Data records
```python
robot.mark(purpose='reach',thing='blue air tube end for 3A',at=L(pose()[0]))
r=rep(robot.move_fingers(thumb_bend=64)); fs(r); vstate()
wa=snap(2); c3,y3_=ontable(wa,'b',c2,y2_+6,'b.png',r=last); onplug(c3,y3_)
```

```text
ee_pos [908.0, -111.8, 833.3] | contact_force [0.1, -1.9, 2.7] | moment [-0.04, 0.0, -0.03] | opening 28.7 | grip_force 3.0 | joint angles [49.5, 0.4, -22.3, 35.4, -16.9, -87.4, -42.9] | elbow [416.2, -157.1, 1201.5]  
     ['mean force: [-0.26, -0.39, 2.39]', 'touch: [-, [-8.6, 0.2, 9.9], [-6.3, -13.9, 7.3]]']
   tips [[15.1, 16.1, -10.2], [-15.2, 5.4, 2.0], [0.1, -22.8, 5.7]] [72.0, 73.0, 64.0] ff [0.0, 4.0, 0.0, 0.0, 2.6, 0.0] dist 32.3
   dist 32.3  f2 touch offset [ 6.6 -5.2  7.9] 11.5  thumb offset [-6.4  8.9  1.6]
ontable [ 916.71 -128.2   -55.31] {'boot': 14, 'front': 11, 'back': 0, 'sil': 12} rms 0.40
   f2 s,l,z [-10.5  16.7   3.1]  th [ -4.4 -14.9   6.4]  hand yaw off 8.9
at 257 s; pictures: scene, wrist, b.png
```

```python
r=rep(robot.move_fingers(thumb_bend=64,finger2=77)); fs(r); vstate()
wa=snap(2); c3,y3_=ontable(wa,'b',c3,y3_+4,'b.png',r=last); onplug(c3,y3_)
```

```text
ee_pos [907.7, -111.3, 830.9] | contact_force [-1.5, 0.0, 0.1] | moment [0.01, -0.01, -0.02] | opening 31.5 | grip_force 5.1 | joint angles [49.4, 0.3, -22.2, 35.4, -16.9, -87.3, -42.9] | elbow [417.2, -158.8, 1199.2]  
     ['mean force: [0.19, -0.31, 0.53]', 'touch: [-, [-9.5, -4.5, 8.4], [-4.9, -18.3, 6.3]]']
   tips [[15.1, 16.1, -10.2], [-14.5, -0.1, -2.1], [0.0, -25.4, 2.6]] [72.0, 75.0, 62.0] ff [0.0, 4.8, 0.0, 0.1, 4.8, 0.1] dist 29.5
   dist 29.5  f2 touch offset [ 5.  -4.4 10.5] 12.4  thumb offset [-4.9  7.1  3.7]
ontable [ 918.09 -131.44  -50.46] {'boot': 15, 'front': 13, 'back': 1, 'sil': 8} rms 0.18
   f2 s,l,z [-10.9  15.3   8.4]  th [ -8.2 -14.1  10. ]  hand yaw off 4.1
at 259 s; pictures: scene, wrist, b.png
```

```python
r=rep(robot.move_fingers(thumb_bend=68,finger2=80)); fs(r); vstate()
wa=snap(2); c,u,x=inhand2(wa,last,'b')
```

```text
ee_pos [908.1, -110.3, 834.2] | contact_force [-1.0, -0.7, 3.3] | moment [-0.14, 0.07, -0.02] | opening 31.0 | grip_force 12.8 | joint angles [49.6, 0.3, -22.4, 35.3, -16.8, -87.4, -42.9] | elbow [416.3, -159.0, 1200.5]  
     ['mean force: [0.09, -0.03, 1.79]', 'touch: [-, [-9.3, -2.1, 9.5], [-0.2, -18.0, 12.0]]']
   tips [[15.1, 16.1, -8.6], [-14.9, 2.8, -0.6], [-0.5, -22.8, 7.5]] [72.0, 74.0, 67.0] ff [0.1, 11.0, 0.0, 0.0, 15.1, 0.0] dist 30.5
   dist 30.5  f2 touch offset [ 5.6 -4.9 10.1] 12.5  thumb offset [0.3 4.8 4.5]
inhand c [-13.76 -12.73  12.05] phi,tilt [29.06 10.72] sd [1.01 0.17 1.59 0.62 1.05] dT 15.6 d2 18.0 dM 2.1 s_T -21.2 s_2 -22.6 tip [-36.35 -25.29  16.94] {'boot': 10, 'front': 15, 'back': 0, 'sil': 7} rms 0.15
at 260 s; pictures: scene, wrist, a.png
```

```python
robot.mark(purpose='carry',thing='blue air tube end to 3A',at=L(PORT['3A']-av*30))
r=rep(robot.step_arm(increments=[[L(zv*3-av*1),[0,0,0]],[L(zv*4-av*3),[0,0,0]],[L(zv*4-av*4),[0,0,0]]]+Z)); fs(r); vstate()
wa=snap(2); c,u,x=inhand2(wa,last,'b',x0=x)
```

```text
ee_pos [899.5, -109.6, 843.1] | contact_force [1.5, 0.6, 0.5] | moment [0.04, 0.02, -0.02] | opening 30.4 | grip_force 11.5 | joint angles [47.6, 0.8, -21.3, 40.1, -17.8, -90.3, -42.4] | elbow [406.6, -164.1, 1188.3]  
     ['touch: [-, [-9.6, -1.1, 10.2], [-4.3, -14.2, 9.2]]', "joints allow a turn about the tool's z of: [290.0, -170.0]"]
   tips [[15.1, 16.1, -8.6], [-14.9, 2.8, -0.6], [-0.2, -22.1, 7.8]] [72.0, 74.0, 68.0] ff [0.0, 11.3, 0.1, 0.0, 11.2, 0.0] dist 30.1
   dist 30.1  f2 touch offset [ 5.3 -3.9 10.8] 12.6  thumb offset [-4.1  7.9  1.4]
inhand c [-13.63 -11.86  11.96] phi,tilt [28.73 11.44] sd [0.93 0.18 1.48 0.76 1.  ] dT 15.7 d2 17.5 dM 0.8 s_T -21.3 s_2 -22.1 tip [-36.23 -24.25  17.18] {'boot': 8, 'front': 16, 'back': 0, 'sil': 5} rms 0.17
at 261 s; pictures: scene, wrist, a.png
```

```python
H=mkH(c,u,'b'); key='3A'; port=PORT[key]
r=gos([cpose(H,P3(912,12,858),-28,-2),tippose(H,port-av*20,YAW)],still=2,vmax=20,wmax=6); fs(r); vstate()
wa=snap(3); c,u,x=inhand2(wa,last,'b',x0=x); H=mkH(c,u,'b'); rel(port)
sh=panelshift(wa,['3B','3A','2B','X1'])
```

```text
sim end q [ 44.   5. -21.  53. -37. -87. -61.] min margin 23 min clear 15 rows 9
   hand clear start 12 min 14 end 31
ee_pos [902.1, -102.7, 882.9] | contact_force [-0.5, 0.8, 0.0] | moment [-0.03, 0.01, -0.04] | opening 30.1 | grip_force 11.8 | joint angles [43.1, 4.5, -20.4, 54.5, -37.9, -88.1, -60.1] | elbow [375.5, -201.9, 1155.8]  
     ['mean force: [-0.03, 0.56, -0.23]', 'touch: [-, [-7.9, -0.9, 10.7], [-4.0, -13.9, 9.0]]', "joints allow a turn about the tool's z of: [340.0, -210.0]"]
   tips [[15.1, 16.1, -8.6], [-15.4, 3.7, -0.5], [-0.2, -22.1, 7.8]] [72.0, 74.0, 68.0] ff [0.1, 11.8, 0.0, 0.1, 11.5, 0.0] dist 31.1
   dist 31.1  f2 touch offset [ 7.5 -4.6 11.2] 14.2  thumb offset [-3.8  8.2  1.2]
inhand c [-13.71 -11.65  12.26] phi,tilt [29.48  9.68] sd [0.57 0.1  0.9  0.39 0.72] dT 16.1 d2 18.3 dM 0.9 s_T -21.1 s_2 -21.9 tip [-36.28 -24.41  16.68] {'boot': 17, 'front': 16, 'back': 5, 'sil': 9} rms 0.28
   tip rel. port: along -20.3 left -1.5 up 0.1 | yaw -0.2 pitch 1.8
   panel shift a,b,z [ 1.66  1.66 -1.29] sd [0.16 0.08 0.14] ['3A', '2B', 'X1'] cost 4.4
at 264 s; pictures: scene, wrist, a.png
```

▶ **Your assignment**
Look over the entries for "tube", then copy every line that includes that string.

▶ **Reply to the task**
robot.mark(purpose='reach',thing='blue air tube end for 3A',at=L(pose()[0]))
robot.mark(purpose='carry',thing='blue air tube end to 3A',at=L(PORT['3A']-av*30))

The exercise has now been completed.